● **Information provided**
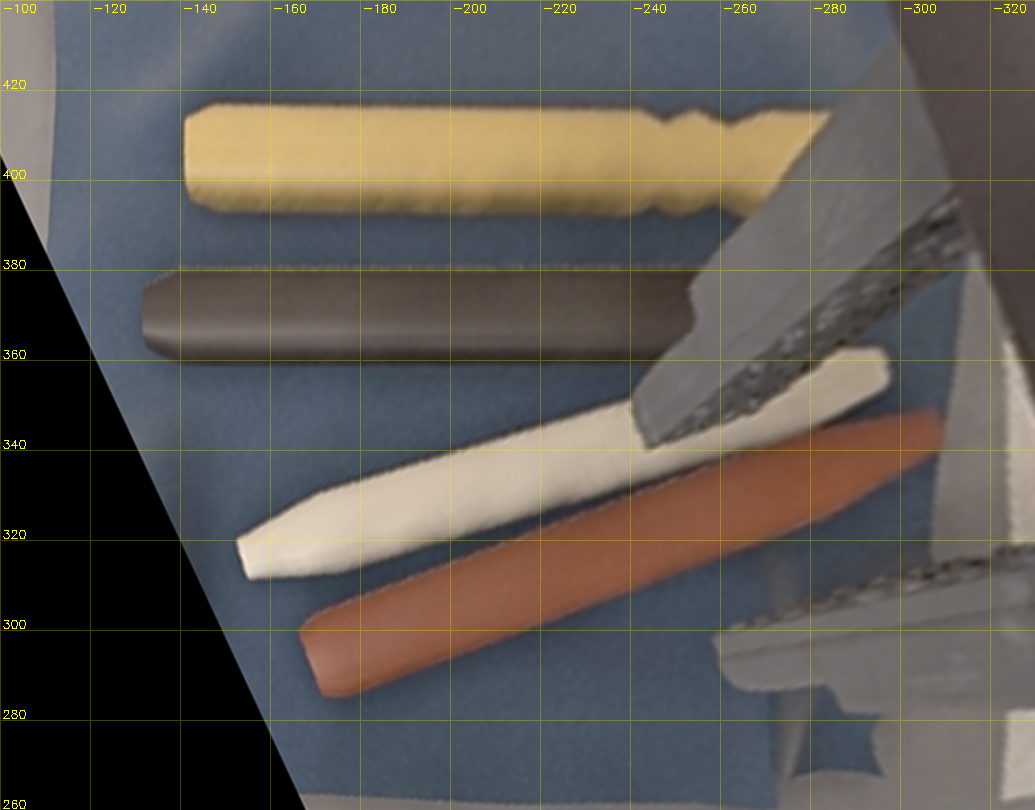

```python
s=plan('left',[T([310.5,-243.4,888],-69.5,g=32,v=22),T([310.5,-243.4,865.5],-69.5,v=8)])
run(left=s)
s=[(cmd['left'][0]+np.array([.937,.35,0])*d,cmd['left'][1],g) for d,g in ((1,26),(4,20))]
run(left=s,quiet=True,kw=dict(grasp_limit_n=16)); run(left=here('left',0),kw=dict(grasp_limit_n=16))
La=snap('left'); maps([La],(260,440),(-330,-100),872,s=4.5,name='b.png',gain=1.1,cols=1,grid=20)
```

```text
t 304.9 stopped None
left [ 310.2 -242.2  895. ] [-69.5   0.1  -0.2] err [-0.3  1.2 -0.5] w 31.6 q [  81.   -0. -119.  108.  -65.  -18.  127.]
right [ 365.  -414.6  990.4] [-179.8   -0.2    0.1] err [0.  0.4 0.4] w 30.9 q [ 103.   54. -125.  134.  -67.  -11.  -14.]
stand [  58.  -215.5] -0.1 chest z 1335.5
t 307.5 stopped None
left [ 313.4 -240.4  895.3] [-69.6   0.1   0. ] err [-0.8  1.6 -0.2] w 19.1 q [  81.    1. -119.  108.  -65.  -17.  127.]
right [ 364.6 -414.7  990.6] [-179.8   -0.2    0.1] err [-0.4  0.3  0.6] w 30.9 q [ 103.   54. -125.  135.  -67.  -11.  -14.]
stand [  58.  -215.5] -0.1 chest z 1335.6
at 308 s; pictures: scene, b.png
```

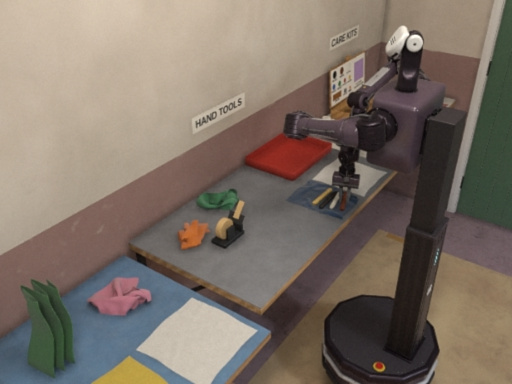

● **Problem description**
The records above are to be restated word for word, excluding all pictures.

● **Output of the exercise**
```python
s=plan('left',[T([310.5,-243.4,888],-69.5,g=32,v=22),T([310.5,-243.4,865.5],-69.5,v=8)])
run(left=s)
s=[(cmd['left'][0]+np.array([.937,.35,0])*d,cmd['left'][1],g) for d,g in ((1,26),(4,20))]
run(left=s,quiet=True,kw=dict(grasp_limit_n=16)); run(left=here('left',0),kw=dict(grasp_limit_n=16))
La=snap('left'); maps([La],(260,440),(-330,-100),872,s=4.5,name='b.png',gain=1.1,cols=1,grid=20)
```

```text
t 304.9 stopped None
left [ 310.2 -242.2  895. ] [-69.5   0.1  -0.2] err [-0.3  1.2 -0.5] w 31.6 q [  81.   -0. -119.  108.  -65.  -18.  127.]
right [ 365.  -414.6  990.4] [-179.8   -0.2    0.1] err [0.  0.4 0.4] w 30.9 q [ 103.   54. -125.  134.  -67.  -11.  -14.]
stand [  58.  -215.5] -0.1 chest z 1335.5
t 307.5 stopped None
left [ 313.4 -240.4  895.3] [-69.6   0.1   0. ] err [-0.8  1.6 -0.2] w 19.1 q [  81.    1. -119.  108.  -65.  -17.  127.]
right [ 364.6 -414.7  990.6] [-179.8   -0.2    0.1] err [-0.4  0.3  0.6] w 30.9 q [ 103.   54. -125.  135.  -67.  -11.  -14.]
stand [  58.  -215.5] -0.1 chest z 1335.6
at 308 s; pictures: scene, b.png
```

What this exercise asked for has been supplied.